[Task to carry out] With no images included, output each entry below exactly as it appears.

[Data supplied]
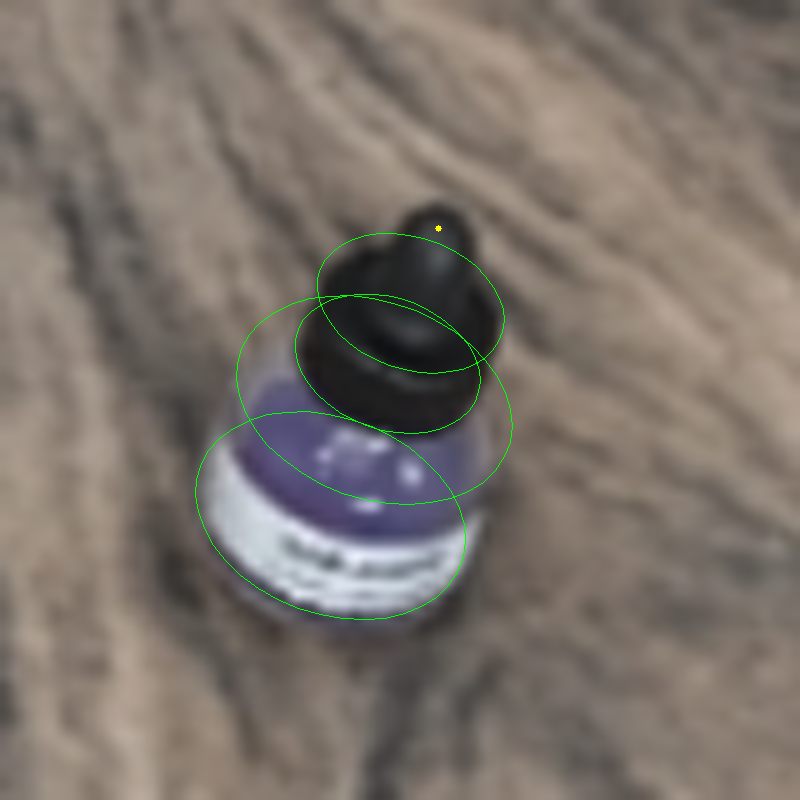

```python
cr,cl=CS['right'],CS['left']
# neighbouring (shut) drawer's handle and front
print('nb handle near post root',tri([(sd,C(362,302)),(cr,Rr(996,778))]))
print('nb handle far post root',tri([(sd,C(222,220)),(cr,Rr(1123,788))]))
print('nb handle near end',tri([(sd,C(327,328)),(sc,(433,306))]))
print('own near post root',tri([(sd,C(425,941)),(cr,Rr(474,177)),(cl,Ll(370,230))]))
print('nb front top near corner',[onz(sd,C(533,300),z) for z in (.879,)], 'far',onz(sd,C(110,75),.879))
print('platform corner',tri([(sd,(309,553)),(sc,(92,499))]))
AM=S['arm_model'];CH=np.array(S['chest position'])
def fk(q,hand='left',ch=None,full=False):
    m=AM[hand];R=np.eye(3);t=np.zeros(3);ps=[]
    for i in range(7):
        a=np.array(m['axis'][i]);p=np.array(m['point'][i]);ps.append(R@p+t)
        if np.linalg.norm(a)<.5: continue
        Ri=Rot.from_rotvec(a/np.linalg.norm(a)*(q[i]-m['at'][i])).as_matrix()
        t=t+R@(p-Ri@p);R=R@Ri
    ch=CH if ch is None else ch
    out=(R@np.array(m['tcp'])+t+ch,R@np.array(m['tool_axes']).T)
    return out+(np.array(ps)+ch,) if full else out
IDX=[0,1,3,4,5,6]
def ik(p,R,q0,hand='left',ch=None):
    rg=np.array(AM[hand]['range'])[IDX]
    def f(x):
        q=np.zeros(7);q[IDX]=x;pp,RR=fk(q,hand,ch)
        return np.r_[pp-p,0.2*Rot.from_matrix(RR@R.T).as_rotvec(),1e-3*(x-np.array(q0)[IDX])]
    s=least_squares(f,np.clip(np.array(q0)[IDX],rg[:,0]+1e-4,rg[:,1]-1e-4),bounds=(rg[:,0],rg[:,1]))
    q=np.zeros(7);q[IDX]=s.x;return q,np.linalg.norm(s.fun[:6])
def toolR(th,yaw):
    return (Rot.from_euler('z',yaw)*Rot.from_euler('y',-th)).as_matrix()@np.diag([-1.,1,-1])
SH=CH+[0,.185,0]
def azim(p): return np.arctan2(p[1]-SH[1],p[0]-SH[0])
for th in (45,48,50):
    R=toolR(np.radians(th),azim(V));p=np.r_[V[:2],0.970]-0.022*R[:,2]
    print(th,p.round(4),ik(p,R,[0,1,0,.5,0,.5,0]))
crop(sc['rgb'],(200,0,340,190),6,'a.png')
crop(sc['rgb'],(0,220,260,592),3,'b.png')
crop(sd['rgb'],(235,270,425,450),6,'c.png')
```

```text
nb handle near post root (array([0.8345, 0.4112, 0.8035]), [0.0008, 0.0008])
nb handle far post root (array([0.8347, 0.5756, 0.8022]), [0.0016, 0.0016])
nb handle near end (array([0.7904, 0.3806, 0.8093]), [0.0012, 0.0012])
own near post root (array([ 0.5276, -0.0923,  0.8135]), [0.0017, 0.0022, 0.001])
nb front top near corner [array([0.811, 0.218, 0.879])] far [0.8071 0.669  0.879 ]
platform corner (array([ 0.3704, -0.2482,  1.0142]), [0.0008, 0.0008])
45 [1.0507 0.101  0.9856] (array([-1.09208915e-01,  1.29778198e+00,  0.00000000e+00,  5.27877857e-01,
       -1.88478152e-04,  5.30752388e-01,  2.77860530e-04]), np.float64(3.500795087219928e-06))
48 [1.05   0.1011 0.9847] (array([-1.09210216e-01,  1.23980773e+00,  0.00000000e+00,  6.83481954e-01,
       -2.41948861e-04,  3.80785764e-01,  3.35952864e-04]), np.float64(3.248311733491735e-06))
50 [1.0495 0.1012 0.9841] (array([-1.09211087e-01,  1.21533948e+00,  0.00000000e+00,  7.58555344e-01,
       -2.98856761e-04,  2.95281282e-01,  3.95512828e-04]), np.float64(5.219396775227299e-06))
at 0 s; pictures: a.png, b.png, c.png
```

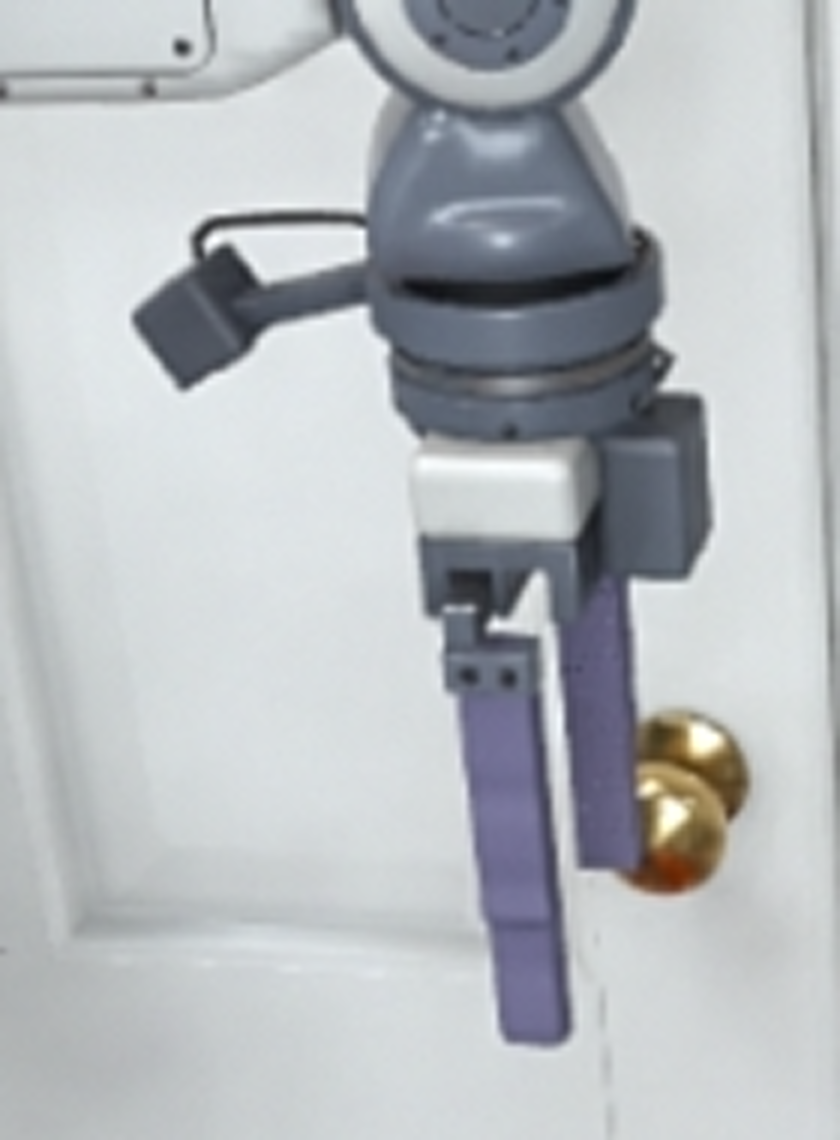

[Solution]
```python
cr,cl=CS['right'],CS['left']
# neighbouring (shut) drawer's handle and front
print('nb handle near post root',tri([(sd,C(362,302)),(cr,Rr(996,778))]))
print('nb handle far post root',tri([(sd,C(222,220)),(cr,Rr(1123,788))]))
print('nb handle near end',tri([(sd,C(327,328)),(sc,(433,306))]))
print('own near post root',tri([(sd,C(425,941)),(cr,Rr(474,177)),(cl,Ll(370,230))]))
print('nb front top near corner',[onz(sd,C(533,300),z) for z in (.879,)], 'far',onz(sd,C(110,75),.879))
print('platform corner',tri([(sd,(309,553)),(sc,(92,499))]))
AM=S['arm_model'];CH=np.array(S['chest position'])
def fk(q,hand='left',ch=None,full=False):
    m=AM[hand];R=np.eye(3);t=np.zeros(3);ps=[]
    for i in range(7):
        a=np.array(m['axis'][i]);p=np.array(m['point'][i]);ps.append(R@p+t)
        if np.linalg.norm(a)<.5: continue
        Ri=Rot.from_rotvec(a/np.linalg.norm(a)*(q[i]-m['at'][i])).as_matrix()
        t=t+R@(p-Ri@p);R=R@Ri
    ch=CH if ch is None else ch
    out=(R@np.array(m['tcp'])+t+ch,R@np.array(m['tool_axes']).T)
    return out+(np.array(ps)+ch,) if full else out
IDX=[0,1,3,4,5,6]
def ik(p,R,q0,hand='left',ch=None):
    rg=np.array(AM[hand]['range'])[IDX]
    def f(x):
        q=np.zeros(7);q[IDX]=x;pp,RR=fk(q,hand,ch)
        return np.r_[pp-p,0.2*Rot.from_matrix(RR@R.T).as_rotvec(),1e-3*(x-np.array(q0)[IDX])]
    s=least_squares(f,np.clip(np.array(q0)[IDX],rg[:,0]+1e-4,rg[:,1]-1e-4),bounds=(rg[:,0],rg[:,1]))
    q=np.zeros(7);q[IDX]=s.x;return q,np.linalg.norm(s.fun[:6])
def toolR(th,yaw):
    return (Rot.from_euler('z',yaw)*Rot.from_euler('y',-th)).as_matrix()@np.diag([-1.,1,-1])
SH=CH+[0,.185,0]
def azim(p): return np.arctan2(p[1]-SH[1],p[0]-SH[0])
for th in (45,48,50):
    R=toolR(np.radians(th),azim(V));p=np.r_[V[:2],0.970]-0.022*R[:,2]
    print(th,p.round(4),ik(p,R,[0,1,0,.5,0,.5,0]))
crop(sc['rgb'],(200,0,340,190),6,'a.png')
crop(sc['rgb'],(0,220,260,592),3,'b.png')
crop(sd['rgb'],(235,270,425,450),6,'c.png')
```

```text
nb handle near post root (array([0.8345, 0.4112, 0.8035]), [0.0008, 0.0008])
nb handle far post root (array([0.8347, 0.5756, 0.8022]), [0.0016, 0.0016])
nb handle near end (array([0.7904, 0.3806, 0.8093]), [0.0012, 0.0012])
own near post root (array([ 0.5276, -0.0923,  0.8135]), [0.0017, 0.0022, 0.001])
nb front top near corner [array([0.811, 0.218, 0.879])] far [0.8071 0.669  0.879 ]
platform corner (array([ 0.3704, -0.2482,  1.0142]), [0.0008, 0.0008])
45 [1.0507 0.101  0.9856] (array([-1.09208915e-01,  1.29778198e+00,  0.00000000e+00,  5.27877857e-01,
       -1.88478152e-04,  5.30752388e-01,  2.77860530e-04]), np.float64(3.500795087219928e-06))
48 [1.05   0.1011 0.9847] (array([-1.09210216e-01,  1.23980773e+00,  0.00000000e+00,  6.83481954e-01,
       -2.41948861e-04,  3.80785764e-01,  3.35952864e-04]), np.float64(3.248311733491735e-06))
50 [1.0495 0.1012 0.9841] (array([-1.09211087e-01,  1.21533948e+00,  0.00000000e+00,  7.58555344e-01,
       -2.98856761e-04,  2.95281282e-01,  3.95512828e-04]), np.float64(5.219396775227299e-06))
at 0 s; pictures: a.png, b.png, c.png
```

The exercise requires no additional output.